Mossadegh bitterly opposed the abortive Anglo-Iranian Agreement of 1919, which aimed to formalize British tutelage over Iran. He occupied various ministerial posts and provincial governorships before coming to national prominence as a deputy in both the 5th and 6th Parliaments (1924-1928), establishing himself as a skillful parliamentarian, dedicated to promoting democratic constitutionalism and national sovereignty. In October 1925 he was one of the few deputies to oppose the bill that paved the way for the assumption of the throne by Reza Khan, a leader of the coup of February 1921. Mossadegh continued to oppose the new regime, but with the consolidation of the Pahlavi autocracy he was excluded from political life, and from 1936 onward was forced to live as a recluse in his country home in Ahmadabad, north of the capital. In June 1940 he was summarily arrested, on the orders of the shah, and imprisoned in a desolate town in southern Khorasan, where he twice tried to commit suicide. Six months later he was allowed to return to his country home as the result of intercession by the crown prince, Mohammad Reza.
Following the British-Russian occupation of Iran in 1941, Mossadegh returned to the political scene as first deputy for Tehran in the 14th Parliament (1944-1946), having received the highest number of votes cast in the capital. He advocated neutralism in foreign policy and, in the wake of American, British, and Soviet demands for oil concessions, sponsored a bill banning the granting of oil or other concessions to foreigners. He also emphatically but unsuccessfully advocated a reform of electoral laws that would render elections less prone to rigging. The government rigging of elections to the 15th Parliament prevented Mossadegh's reelection, but he was elected to the 16th Parliament (1950-1952) as Tehran's first deputy, despite the government's efforts to exclude him and his supporters. The National Front, led by Mossadegh, was formed during the election campaign for the 16th Parliament. The National Front advocated free and fair elections, freedom of the press, and an end to martial law.
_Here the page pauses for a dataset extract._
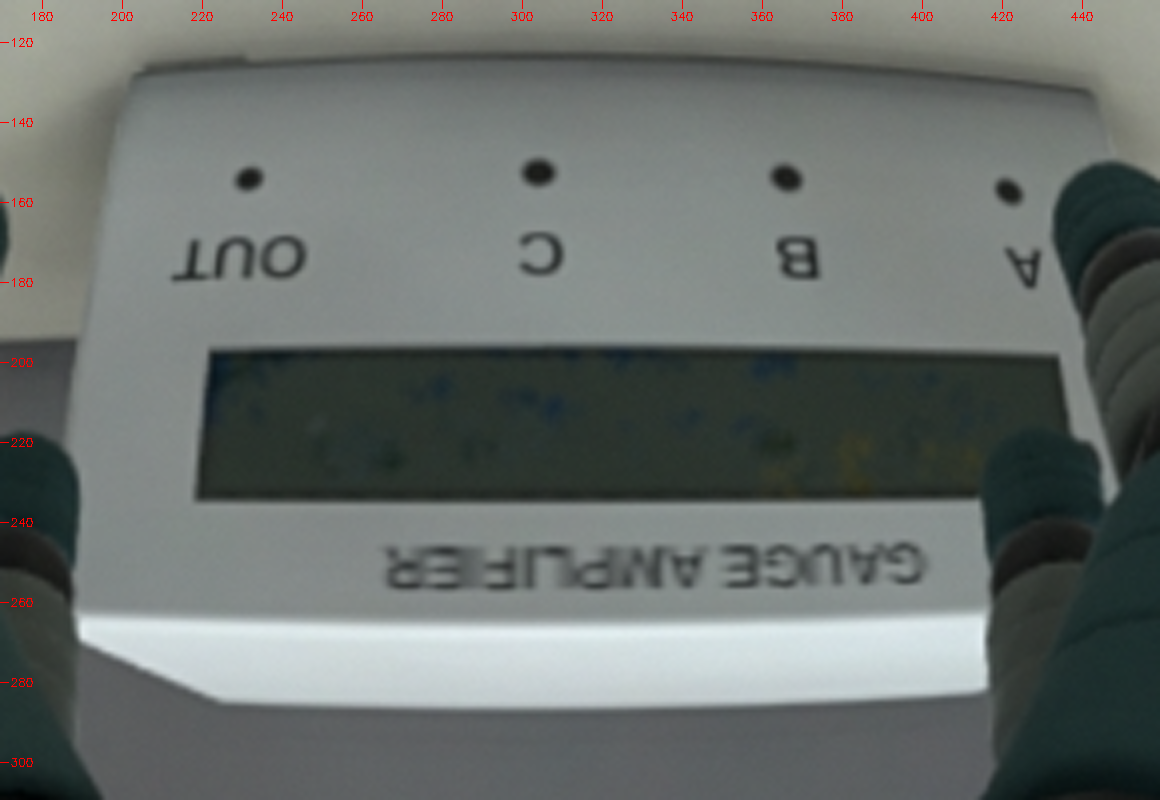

In October 1947 the Parliament had rejected a draft agreement to grant oil concessions to the Russians and had empowered the government to redeem Iranian rights over the country's southern oil resources, then controlled by Britain. The much resented British oil concession—granted in 1901 and revised in 1933—was thus formally placed on the agenda of Iranian politics and became an increasingly dominant issue, closely intermingled with Iranian domestic politics. British refusal to concede to Iranian demands eventually provoked the call for nationalization of the oil industry, championed by the National Front, and led in turn to the premiership of Mossadegh in May 1951. The oil issue had served as a rallying cry for a popular movement with nationalist as well as democratic aspirations that linked national self determination, symbolized by the act of nationalization, to popular sovereignty. Mossadegh's premiership constituted not only a challenge to Britain's entrenched position in Iran but also involved forcing the shah to comply with the constitutional principle that the monarch should reign and not rule. Mossadegh's task proved daunting. The British, although ostensibly willing to negotiate with him, were not genuinely prepared to accept the reality of nationalization, which Mossadegh in turn considered irrevocable. They attempted through various tactics, including an embargo on the sale of Iranian oil, to destabilize his government. They also resorted to covert measures to engineer his downfall.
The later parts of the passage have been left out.